As we wandered down the stairs into the dark abyss we were welcomed by the strains of  The Jam's Going Underground by the resident entertainment. It seemed appropriate. It's pretty damned small, I must say. It's worth realising that the Beatles played there during their formative years and became huge fairly quickly. If you have some small part in such a global phenomenon, then you're going to capitalise on it.  After a pint of an ale "specially brewed for the Cavern" and a perusal of the several glass cases of tat memorabilia on sale, we had a singalong to Hey Jude (much to my daughter's chagrin) and wandered off into the good night. On the whole, it was a pleasant experience. It was very touristy and I don't have too much problem with that, to be honest.

We live in a country full of history both recent and past.
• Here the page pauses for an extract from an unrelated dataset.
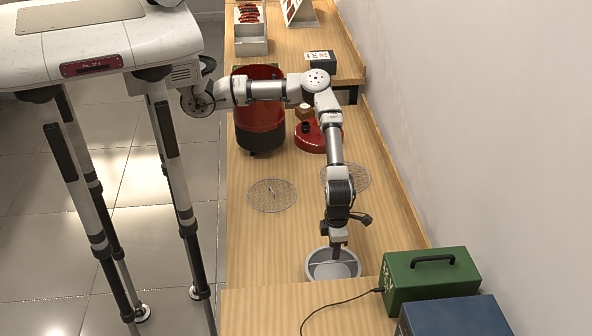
The recent past - such as music - provides an endless amount of pleasure, of course. Liverpool has been for many people a place of pilgrimage. The Beatles were, of course, a major force in the music and culture of the second half of the Twentieth Century. They cast a pretty big shadow over the early part of this one too. There is a lot of money being made, for sure, in Liverpool due to the connection with the Fabs. However, despite the glitzy makeovers on the Waterfront and the memorabilia shops and the flashy streets with statues of John, Paul, George and Ringo on every corner, there is another story. There's the story of modern Britain where that tenuous connection is maybe the only way to earn a crust.
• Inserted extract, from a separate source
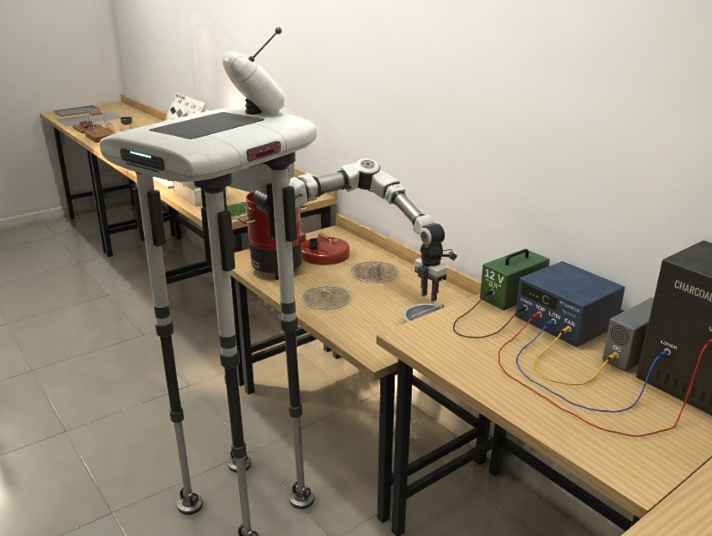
The labyrinthine streets in the Cavern Quarter where shabby pubs offer "beer at £1:60 a pint**" and every busker - no matter how out of tune - sings a Beatles song, or the pirated T-Shirt shops with out of date now mouse mats tell a story. The doorways of shops are beginning to fill up again (like the rest of the UK) with homeless people needing somewhere - anywhere - to sleep. The North has always been the first part of England to feel the pinch when hardship rains down. And it seems to be happening again. No, I know, it hasn't gone away, but I found it more noticeable last week there than over more recent months anywhere else. Maybe it was the story in the press that week about Eleanor Rigby's Bible  that detracted a little from the excitement of being there where it all seems to have started. I'm not sure but much of the history of pop seems to celebrate class - especially the Working Class.
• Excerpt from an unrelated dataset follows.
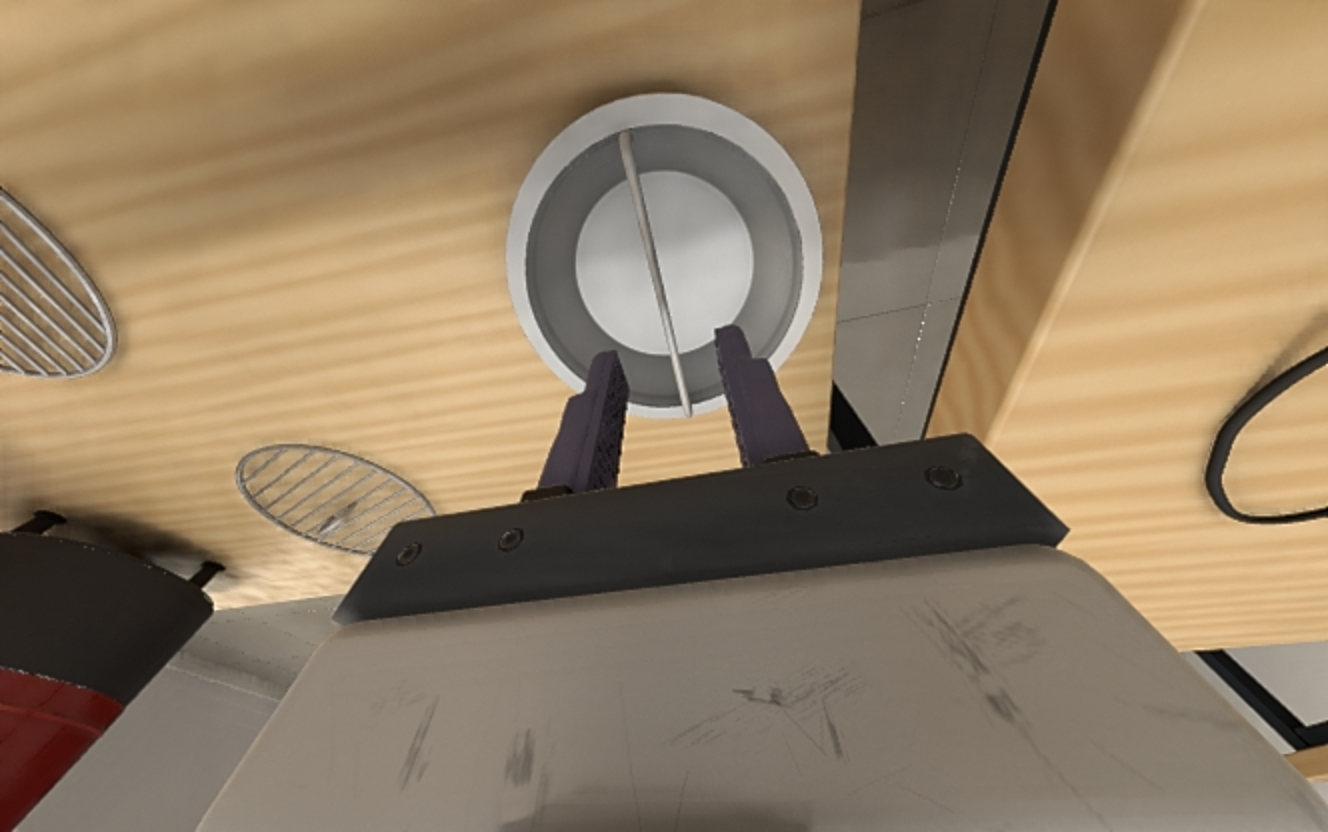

The successful musicians that are celebrated in the British Music Experience and the (I hesitate to use the word) wealth of talented singers, songwriters, musicians and Svengalis on show - and celebrated - in Liverpool show a way out of poverty and dead-end lives. Sometimes mooching around in such places that celebrate these talents can also remind us that whilst we may have loved to have been that successful, maybe sometimes we would all like to align ourselves with the thoughts of those Working Class Dreamers who managed to make something of their lives beyond the 9 - 5.  These people travelled around the country constantly to simply do what they believed in: to entertain. Often, they believed that the World could be a better place.

I honestly have no problem in being simply a dreamer and a tourist and standing in front of glass cabinets reminding us of their life's work.

John Lennon (1940 - 80 )
Alan Hull (1945 -95)
Sandy Denny (1947 - 78)
Rory Gallagher (1948 - 95)
Bap Kennedy (1962 - 2016)
. . . amongst others . . .

100 miles more to Liverpool, 100 more miles to go
been down this road in sunshine and in snow
and it don't get any shorter
and the water under the bridge has got to flow.


* 'Frailing' is a technique associated with banjo playing: Martin Simpson is an expert.
** For obvious reasons there were only keg beers on offer - fizzy lagers etc.